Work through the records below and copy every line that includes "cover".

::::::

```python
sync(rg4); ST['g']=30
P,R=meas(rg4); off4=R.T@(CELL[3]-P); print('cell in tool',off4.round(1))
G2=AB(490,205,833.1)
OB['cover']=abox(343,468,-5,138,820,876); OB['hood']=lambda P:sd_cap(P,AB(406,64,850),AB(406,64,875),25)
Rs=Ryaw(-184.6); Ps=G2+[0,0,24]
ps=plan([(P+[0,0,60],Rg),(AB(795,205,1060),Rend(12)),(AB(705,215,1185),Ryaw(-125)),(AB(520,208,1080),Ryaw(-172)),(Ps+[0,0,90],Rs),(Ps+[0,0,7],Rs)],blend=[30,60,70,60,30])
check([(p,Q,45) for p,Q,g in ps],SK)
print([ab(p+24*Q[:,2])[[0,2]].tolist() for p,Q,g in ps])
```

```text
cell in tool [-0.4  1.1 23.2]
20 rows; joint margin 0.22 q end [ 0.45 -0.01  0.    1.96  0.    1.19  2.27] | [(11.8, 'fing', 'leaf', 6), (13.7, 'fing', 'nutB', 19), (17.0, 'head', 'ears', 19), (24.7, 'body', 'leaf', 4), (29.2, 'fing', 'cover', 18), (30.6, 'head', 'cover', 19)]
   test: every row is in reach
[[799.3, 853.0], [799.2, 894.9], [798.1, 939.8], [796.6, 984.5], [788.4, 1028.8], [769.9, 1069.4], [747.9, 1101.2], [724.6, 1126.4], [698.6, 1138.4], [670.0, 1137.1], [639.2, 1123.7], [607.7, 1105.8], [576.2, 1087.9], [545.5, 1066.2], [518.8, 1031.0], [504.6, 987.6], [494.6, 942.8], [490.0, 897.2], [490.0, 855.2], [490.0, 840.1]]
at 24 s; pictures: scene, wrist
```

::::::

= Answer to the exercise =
OB['cover']=abox(343,468,-5,138,820,876); OB['hood']=lambda P:sd_cap(P,AB(406,64,850),AB(406,64,875),25)
20 rows; joint margin 0.22 q end [ 0.45 -0.01  0.    1.96  0.    1.19  2.27] | [(11.8, 'fing', 'leaf', 6), (13.7, 'fing', 'nutB', 19), (17.0, 'head', 'ears', 19), (24.7, 'body', 'leaf', 4), (29.2, 'fing', 'cover', 18), (30.6, 'head', 'cover', 19)]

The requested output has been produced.